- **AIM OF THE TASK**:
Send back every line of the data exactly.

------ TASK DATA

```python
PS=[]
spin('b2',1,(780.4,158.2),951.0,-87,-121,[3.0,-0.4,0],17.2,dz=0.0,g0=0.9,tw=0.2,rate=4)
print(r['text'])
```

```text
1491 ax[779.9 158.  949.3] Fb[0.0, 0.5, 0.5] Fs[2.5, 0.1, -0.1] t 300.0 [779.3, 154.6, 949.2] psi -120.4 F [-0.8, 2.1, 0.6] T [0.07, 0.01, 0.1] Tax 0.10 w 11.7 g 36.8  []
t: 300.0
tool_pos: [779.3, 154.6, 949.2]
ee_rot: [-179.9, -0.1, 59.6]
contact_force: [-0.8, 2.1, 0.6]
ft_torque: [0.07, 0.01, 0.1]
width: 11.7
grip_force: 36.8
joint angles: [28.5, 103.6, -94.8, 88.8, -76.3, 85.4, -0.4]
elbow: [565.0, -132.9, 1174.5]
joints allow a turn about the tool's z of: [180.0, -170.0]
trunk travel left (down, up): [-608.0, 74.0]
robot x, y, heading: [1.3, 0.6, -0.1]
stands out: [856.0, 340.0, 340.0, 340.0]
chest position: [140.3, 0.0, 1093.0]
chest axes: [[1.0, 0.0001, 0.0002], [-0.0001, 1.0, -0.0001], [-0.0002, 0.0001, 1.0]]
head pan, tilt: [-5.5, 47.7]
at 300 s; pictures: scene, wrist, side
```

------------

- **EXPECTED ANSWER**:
```python
PS=[]
spin('b2',1,(780.4,158.2),951.0,-87,-121,[3.0,-0.4,0],17.2,dz=0.0,g0=0.9,tw=0.2,rate=4)
print(r['text'])
```

```text
1491 ax[779.9 158.  949.3] Fb[0.0, 0.5, 0.5] Fs[2.5, 0.1, -0.1] t 300.0 [779.3, 154.6, 949.2] psi -120.4 F [-0.8, 2.1, 0.6] T [0.07, 0.01, 0.1] Tax 0.10 w 11.7 g 36.8  []
t: 300.0
tool_pos: [779.3, 154.6, 949.2]
ee_rot: [-179.9, -0.1, 59.6]
contact_force: [-0.8, 2.1, 0.6]
ft_torque: [0.07, 0.01, 0.1]
width: 11.7
grip_force: 36.8
joint angles: [28.5, 103.6, -94.8, 88.8, -76.3, 85.4, -0.4]
elbow: [565.0, -132.9, 1174.5]
joints allow a turn about the tool's z of: [180.0, -170.0]
trunk travel left (down, up): [-608.0, 74.0]
robot x, y, heading: [1.3, 0.6, -0.1]
stands out: [856.0, 340.0, 340.0, 340.0]
chest position: [140.3, 0.0, 1093.0]
chest axes: [[1.0, 0.0001, 0.0002], [-0.0001, 1.0, -0.0001], [-0.0002, 0.0001, 1.0]]
head pan, tilt: [-5.5, 47.7]
at 300 s; pictures: scene, wrist, side
```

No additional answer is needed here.